Il semble important d’évoquer un jugement du conseil de prud’hommes de Paris en départage qui vient d’être prononcé le 9 janvier 2026, tant au regard du fondement juridique de la condamnation qu’a pu prononcer le conseil de prud’hommes à l’encontre de la copropriété et en faveur du gardien, qu’au regard du montant accordé [NDLR : en cas de partage des voix, l’affaire est réexaminée à une date ultérieure, en audience de départage, présidée par un juge du tribunal judiciaire].
En effet, ce gardien avait saisi le conseil de prud’hommes pour faire valoir divers manquements de la part de l’employeur, notamment l’absence d’organisation d’entretiens professionnels, la violation de l’obligation de formation professionnelle, l’exécution déloyale du contrat de travail tenant au manque de congés et de repos et au caractère indécent du logement de fonction. Il n’avait produit aucun certificat d’arrêt maladie et n’avait d’ailleurs fait valoir aucun préjudice physique, ni psychologique. Par ailleurs, il faisait une demande de dommages et intérêts pour harcèlement moral, sans citer de faits précis, et sans justifier d’un préjudice spécifique.
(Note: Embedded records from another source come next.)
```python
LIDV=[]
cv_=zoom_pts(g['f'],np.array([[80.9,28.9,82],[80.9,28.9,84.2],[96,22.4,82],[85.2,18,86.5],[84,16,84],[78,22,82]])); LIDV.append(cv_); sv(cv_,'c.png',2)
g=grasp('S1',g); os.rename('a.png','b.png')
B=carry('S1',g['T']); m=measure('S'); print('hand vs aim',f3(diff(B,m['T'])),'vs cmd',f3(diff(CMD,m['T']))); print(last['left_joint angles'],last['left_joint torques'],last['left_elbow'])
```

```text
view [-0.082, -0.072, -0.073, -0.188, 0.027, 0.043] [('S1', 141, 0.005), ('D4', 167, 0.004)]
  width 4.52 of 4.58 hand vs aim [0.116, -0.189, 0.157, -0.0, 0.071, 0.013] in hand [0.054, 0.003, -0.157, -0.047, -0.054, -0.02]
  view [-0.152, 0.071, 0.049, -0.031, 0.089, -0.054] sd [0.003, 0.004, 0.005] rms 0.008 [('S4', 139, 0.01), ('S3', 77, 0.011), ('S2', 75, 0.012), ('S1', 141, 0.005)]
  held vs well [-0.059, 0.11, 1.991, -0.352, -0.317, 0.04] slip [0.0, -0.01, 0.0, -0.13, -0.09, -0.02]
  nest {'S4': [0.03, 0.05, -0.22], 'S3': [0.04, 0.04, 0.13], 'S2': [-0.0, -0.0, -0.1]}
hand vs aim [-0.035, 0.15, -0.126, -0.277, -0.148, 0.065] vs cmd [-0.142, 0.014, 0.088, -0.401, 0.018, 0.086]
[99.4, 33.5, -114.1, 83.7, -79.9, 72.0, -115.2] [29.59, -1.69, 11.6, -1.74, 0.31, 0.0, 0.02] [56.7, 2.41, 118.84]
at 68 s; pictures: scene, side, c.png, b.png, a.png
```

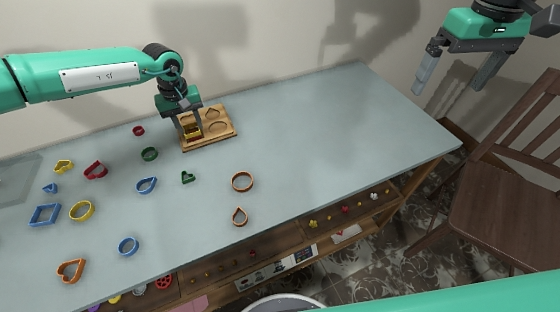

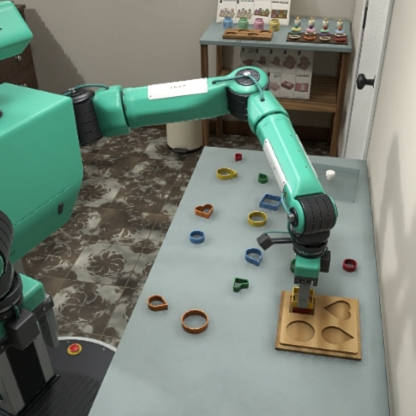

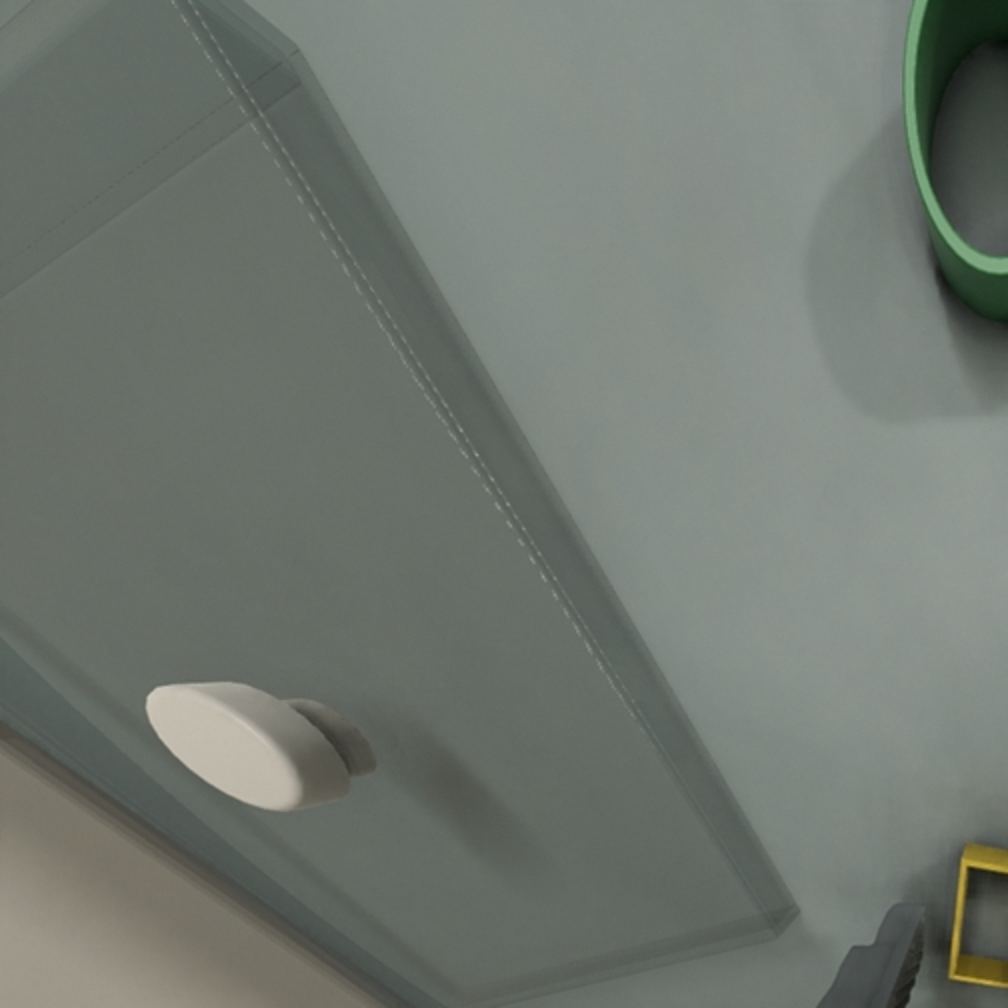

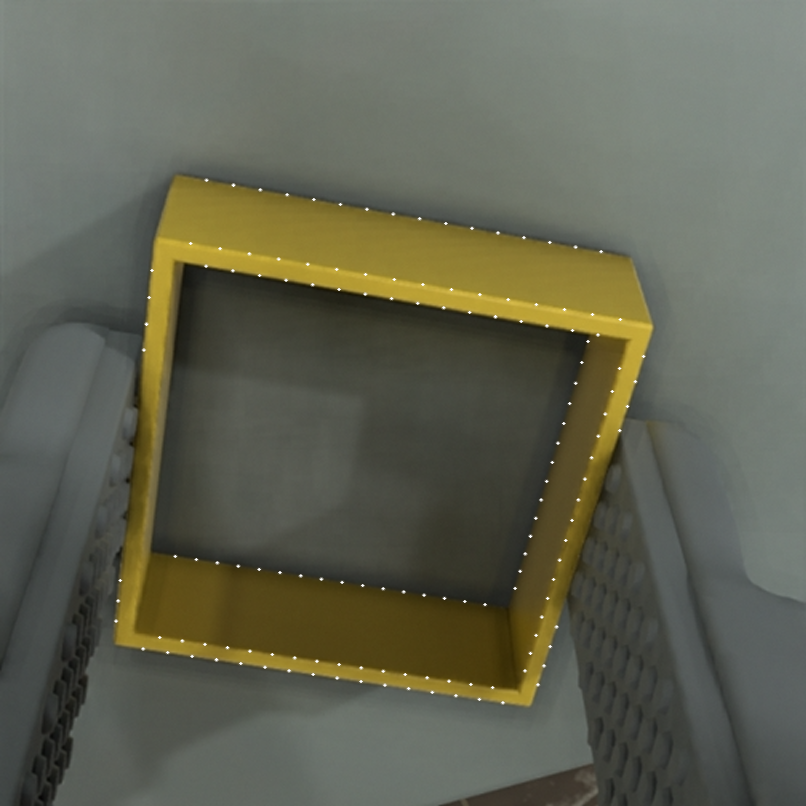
Le conseil de prud’hommes, en départage, a condamné la copropriété à 40 000 € de dommages et intérêts pour harcèlement moral, avec exécution provisoire, ce qui suppose le versement immédiat des fonds, même s’il est fait appel de la décision.
Voici quelques extraits de la motivation «les manquements invoqués par Monsieur X au titre de l’obligation de sécurité, de l’absence d’entretiens professionnels, de la violation de l’obligation de formation, du non-respect du droit au repos, ainsi que de l’exécution déloyale du contrat de travail, participent, d’une même dégradation progressive de ses conditions de travail. Ces éléments doivent être appréciés de manière globale afin de déterminer s’ils sont susceptibles de caractériser des agissements répétés de harcèlement moral aux sens de l’article L. 1152-1 du Code du travail.
Dans l’hypothèse où ces manquements seraient retenus comme des éléments constitutifs du harcèlement moral, ils concourraient à la réparation du préjudice moral global subi par le salarié, résultant de la dégradation de ses conditions de travail».
Naturellement, il ne s’agit que d’un jugement de première instance, auquel il sera sans doute fait appel, qui peut donc être réformé et ne saurait valoir de jurisprudence de principe.
En revanche, cette décision particulièrement sévère, alors que le salarié n’apportait aucun élément précis justifiant d’un quelconque problème de santé, illustre l’exaspération que les conseillers et juges peuvent ressentir lorsque certaines obligations principales de l’employeur et notamment celles de suivi du contrat, des conditions de travail et de l’état de santé du salarié, n’ont jamais vraiment été respectées.
Il est utile par conséquent d’alerter les employeurs de gardiens sur le risque de telles condamnations lorsque le suivi des contrats ne respecte pas les obligations principales.